Members of the ruling and opposition parties, Taiwan’s President, Tsai Ing-wen, and a majority of the public have voiced their support for the legalization of same-sex marriage.
The Democratic Progressive Party (DPP), which supports gay rights, drafted the historic bills in October to widespread acclaim across the nation, the Shanghaiist reported.
David Tseng, a spokesman for opponents of same-sex marriage, argued that marriage should be between a man and a woman.
“Now they want to amend the law to do away with the ‘father’ and ‘mother’ altogether,” Tseng said during the protests. “We are different from the West. In Eastern culture, we place great importance on filial piety to one’s father and mother. This is a virtue we must keep.”
Taiwan is one of Asia’s most progressive countries when it comes to marriage equality. But there is still a lot of work to be done to make it the law of the land, according to Jennifer Lu, a researcher at Taiwan Tongzhi Hotline Association, the oldest LGBT organization in the nation.
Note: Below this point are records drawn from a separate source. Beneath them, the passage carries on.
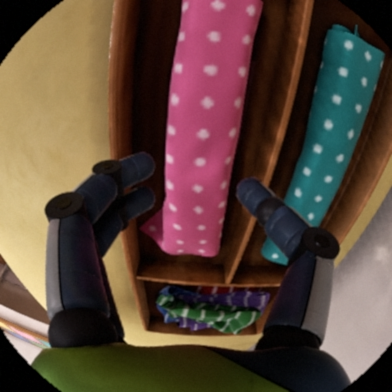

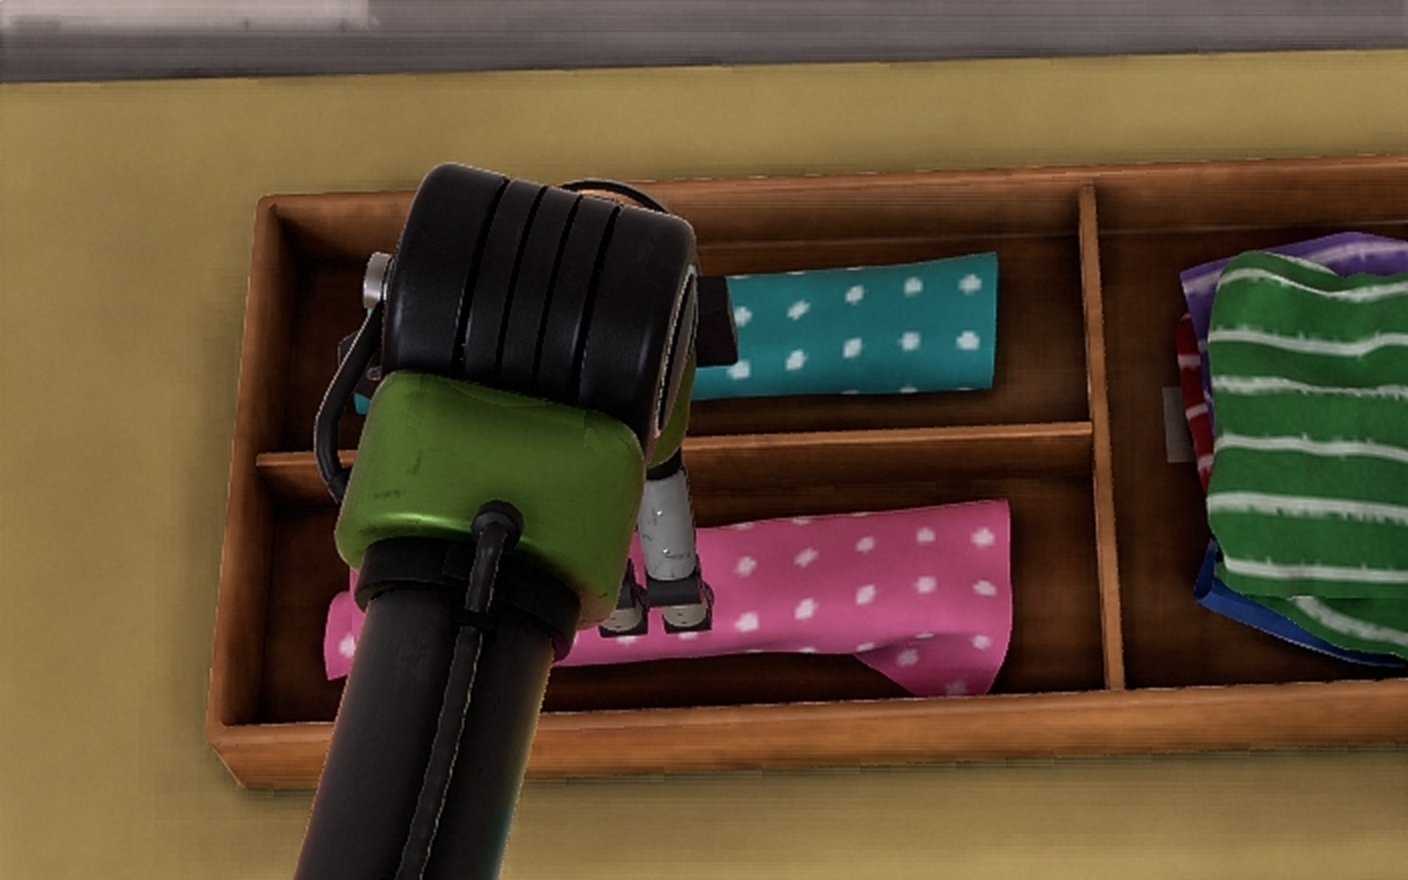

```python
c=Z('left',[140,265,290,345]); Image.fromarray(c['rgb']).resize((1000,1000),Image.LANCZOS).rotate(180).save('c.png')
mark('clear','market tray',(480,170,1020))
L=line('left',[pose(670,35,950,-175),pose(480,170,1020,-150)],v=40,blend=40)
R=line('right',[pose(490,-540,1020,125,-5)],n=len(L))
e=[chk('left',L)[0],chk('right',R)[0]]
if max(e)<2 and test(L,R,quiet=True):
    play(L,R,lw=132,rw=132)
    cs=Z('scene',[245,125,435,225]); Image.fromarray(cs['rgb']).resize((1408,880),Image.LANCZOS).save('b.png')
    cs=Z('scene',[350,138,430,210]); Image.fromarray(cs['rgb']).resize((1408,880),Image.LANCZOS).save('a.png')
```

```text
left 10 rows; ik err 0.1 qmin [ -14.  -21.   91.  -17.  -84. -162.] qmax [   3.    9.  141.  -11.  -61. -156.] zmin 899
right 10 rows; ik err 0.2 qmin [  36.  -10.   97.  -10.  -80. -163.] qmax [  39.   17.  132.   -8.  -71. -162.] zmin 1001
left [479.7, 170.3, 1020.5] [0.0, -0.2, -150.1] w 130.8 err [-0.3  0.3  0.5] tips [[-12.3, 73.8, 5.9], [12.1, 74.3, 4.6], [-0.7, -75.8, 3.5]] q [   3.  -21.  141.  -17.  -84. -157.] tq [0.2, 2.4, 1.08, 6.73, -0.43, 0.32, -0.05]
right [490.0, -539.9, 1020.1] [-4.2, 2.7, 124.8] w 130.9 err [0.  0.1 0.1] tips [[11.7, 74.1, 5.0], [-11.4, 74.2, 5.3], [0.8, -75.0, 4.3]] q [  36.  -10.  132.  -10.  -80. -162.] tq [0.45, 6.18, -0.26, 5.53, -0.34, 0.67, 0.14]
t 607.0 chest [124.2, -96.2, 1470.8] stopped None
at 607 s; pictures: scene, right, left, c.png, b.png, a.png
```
“We appreciate that legislators acknowledge the fact that LGBT families need this protection by the law,” she told the Hong Kong Free Press in an interview. “We also appreciate that some members of the legislature are working very hard to make things happen.”
“The protesters’ ideas come from their religion. They don’t discuss law or policy,” Lu went on. “So another public hearing is not necessary.”
“Taiwan could be the first country in Asia to have marriage equality law. That’s based on our democratic system, which we’re working very hard to protect,” she continued. “Sadly, some KMT legislators are using undemocratic means to try to block the process.”
If the bill is passed, Taiwan will join Canada, Colombia, Ireland, the U.S. and 16 other countries that have made same-sex marriage legal. But there are still places in Asia and the Middle East where gay sex is still prohibited.
In October, tens of thousands attended the annual Gay Pride march in Taipei to show their support for equal-rights marriage.